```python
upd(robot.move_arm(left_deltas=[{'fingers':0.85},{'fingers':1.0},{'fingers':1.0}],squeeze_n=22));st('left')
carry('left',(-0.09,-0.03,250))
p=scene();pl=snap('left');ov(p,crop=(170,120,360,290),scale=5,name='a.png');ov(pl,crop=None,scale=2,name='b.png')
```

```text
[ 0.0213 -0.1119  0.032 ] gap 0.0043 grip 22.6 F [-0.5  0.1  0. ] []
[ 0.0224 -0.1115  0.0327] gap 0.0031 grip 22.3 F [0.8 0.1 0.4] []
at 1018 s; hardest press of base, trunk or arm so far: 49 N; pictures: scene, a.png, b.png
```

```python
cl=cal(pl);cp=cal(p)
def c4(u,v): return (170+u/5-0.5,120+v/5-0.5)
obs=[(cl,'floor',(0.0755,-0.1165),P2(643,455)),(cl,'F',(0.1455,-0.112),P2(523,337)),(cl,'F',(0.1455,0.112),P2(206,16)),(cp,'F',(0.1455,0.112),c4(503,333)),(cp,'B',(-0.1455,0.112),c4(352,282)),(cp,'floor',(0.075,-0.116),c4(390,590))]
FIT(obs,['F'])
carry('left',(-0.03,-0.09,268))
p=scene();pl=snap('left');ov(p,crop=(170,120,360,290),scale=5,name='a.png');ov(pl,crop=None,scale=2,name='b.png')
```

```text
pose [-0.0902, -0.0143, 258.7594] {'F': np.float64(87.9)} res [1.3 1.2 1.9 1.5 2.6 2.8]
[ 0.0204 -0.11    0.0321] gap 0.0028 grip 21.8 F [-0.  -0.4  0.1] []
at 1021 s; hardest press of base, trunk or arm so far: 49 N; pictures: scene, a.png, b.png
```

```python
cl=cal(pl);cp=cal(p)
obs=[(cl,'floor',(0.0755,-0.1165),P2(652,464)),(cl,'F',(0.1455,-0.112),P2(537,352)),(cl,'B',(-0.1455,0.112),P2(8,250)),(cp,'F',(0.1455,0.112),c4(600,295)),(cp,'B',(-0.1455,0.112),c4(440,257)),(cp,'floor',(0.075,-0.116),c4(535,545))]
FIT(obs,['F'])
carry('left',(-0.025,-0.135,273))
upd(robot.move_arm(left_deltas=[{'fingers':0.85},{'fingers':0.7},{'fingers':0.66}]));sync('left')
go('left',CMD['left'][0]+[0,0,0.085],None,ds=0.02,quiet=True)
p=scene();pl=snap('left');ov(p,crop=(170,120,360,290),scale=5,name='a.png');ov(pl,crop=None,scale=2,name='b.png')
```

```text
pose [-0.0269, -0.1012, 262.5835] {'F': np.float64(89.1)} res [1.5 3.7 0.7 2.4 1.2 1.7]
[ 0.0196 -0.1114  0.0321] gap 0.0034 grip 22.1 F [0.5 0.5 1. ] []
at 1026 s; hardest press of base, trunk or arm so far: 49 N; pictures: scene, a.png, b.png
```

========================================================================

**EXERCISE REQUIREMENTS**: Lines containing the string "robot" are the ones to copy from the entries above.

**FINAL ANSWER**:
upd(robot.move_arm(left_deltas=[{'fingers':0.85},{'fingers':1.0},{'fingers':1.0}],squeeze_n=22));st('left')
upd(robot.move_arm(left_deltas=[{'fingers':0.85},{'fingers':0.7},{'fingers':0.66}]));sync('left')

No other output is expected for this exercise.